Baldelli preaches calm amid Twins' skid

Minnesota drops 5th straight game after late flurry denied vs. Astros

August 25th, 2022

HOUSTON -- The Twins' losing streak hit five games on Wednesday night, a 5-3 defeat at the hands of the Astros at Minute Maid Park.

Despite the loss, which dropped the Twins into a second-place tie with the White Sox in the AL Central and four games back of the third Wild Card spot, manager Rocco Baldelli addressed his team, urging the players in the clubhouse to relax more over the final 40 games on the schedule.

"Changing a team's mindset or or general feel or energy, it's not an easy thing to do," Baldelli said after the game. "But I do think that we just need to play baseball and not be worrying about the stresses of the fact that we haven't been playing well."

“Let's play the freest possible baseball that we can," added Baldelli. "You're allowed to have a good time when you show up to the ballpark, getting your work in and preparing with your teammates, things like that. We're going to go ahead and do that and make a point to do it even more so than normal for the rest of the way. But zero cares right now about anything except going out there and playing the game.”

Starter said he hadn’t noticed anyone putting pressure on themselves, but he understood the manager's message.

“It was more of a ‘Let’s go get ‘em, we’re prepared, we’re a team built to win, so let’s just go out there and win' [kind of thing],” Bundy said. “We don’t need to put any pressure on ourselves, and we still have a lot games left to play, so there’s nothing to really worry about. We've got to play good baseball as a team, and I think we will.”

Bundy (7-6) continued his strong August, allowing two runs on three hits in five innings, but Houston's Framber Valdez stifled Minnesota’s offense for seven frames of his own.

Bundy said he didn’t know if he'd consider himself "sluggish," but he did tell Baldelli that he felt “a little slower” on the mound than usual.

“Obviously, everyone can see on the scoreboard, I didn’t have much on the heater,” Bundy said. It was that heater, clocked at 88.6 mph, that Jose Altuve connected for a first-pitch leadoff homer in the bottom of the first inning. “The curveball felt good, the split felt good, and I just tried to work with those two and randomly sneak a heater in there if I could. I got outs. I gave up that extra run there in the third. I really didn’t want to give up that one obviously right after we scored one. You've just got to work with what you got any given day.”

Bundy has yielded two or fewer runs in four straight starts.

“Dylan went out there, gave us a good opportunity to stay in this game and win the game,” Baldelli said. “He did what he normally does, he changes speeds well and mixes his pitches well. … I thought it was a gutsy performance by him.”

The right-hander, who threw just 66 pitches, retired the final seven batters he faced. He needed only five pitches to retire the side in the fourth.

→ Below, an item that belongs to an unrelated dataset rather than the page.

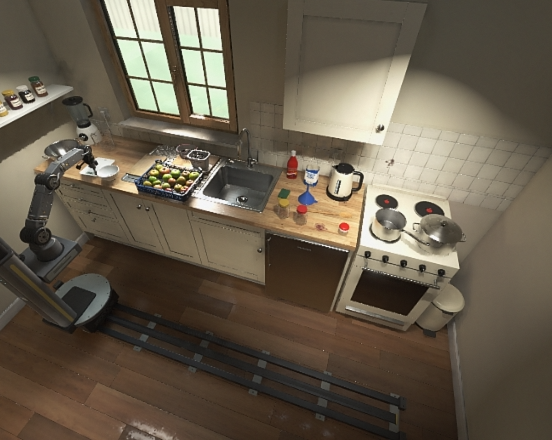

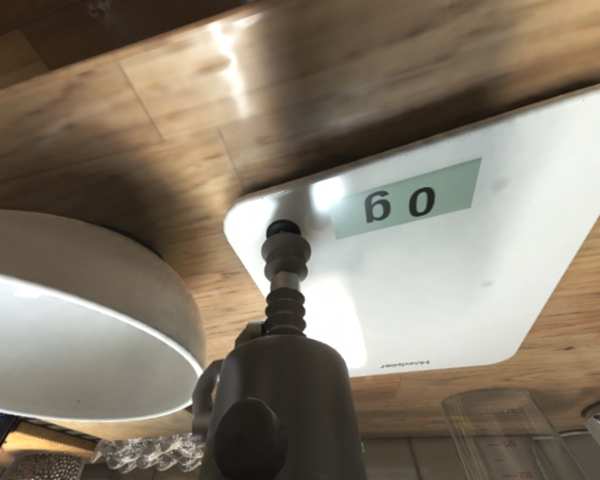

In the end, though, the Twins' efforts came a bit too late. For the second straight game, Minnesota attempted a game-tying rally in the ninth, only to see those efforts denied.

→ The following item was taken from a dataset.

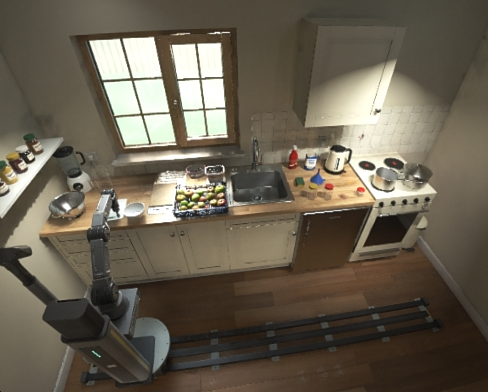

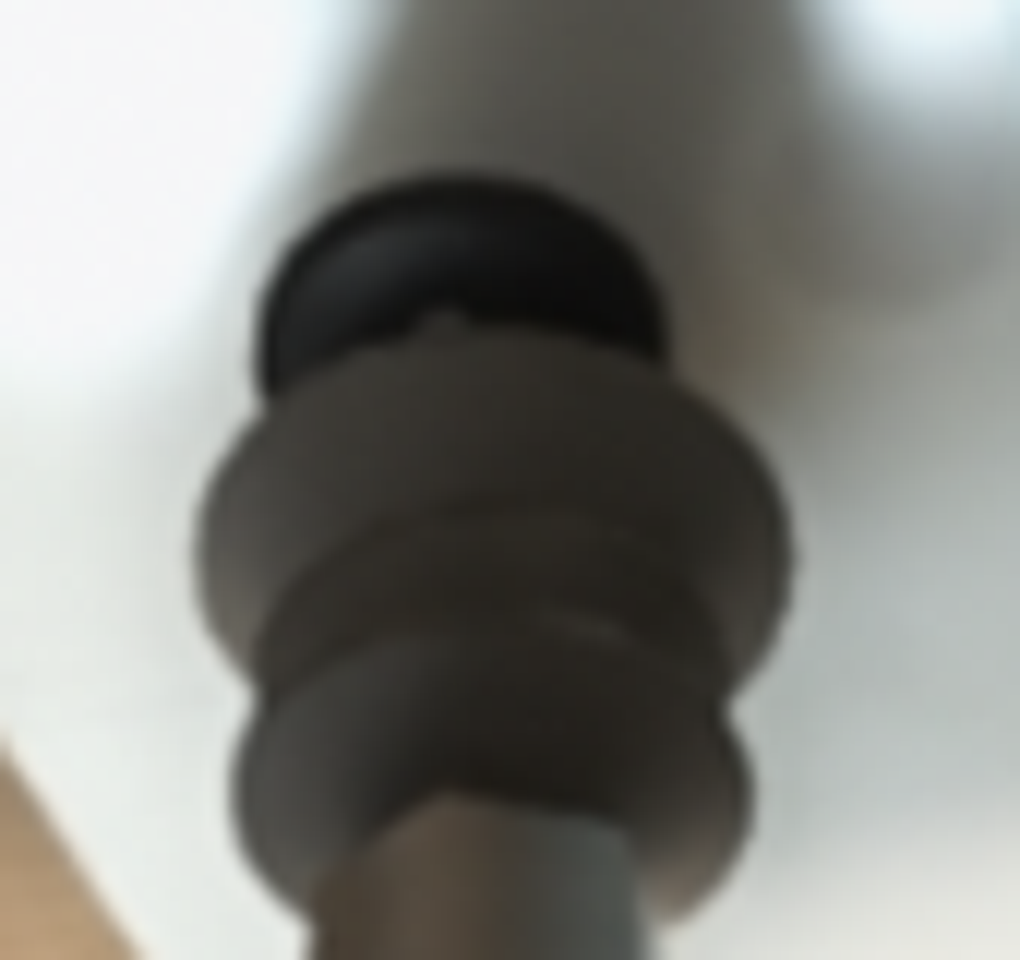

Gio Urshela scored on Luis Arraez’s double and an error by Mauricio Dubón before Nick Gordon walked. Arraez scored on a fielder’s choice from Jake Cave, cutting the lead to 5-3 and putting the tying run on first.

However, that would be as close as the Twins would get, as Max Kepler lined into a double play and Gary Sánchez grounded out to end it.

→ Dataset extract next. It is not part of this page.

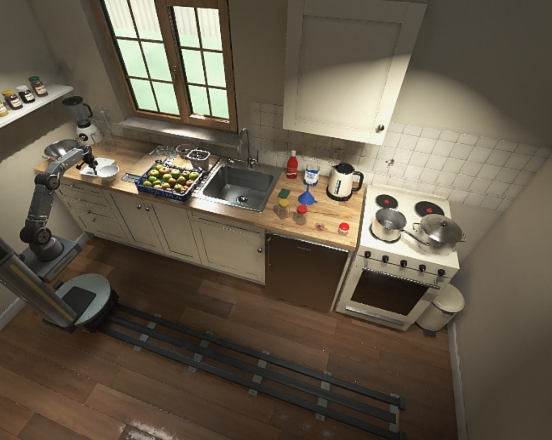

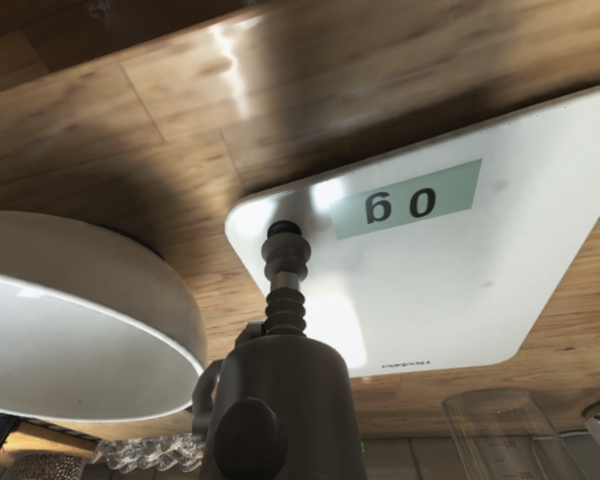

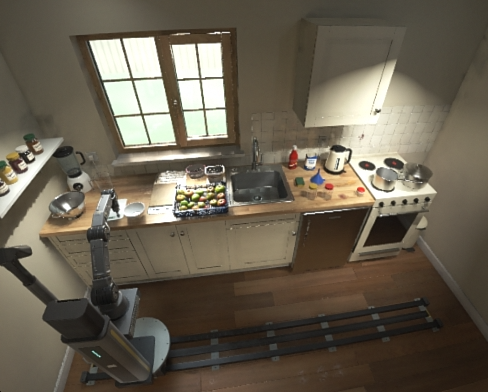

Facing Valdez, however, the Twins couldn't do much at the plate for the first seven innings.

The left-hander (13-4) allowed one run on two hits and struck out eight. It was his 21st consecutive quality start, setting an Astros franchise record. He retired 15 of the final 17 batters he faced, with Jorge Polanco drawing a walk in the fifth and Kepler earning a walk in the seventh.

“I’ll tell you what, the game, the way it played out today, we got beat,” Baldelli said. “We gave ourselves a deficit to work out of, and we had some good at-bats late again, gave ourselves an opportunity again to be a swing away from, I think, taking the lead at one point. Against a good team, sometimes you’ve got to do it that way, [but] you’ve got to finish it.”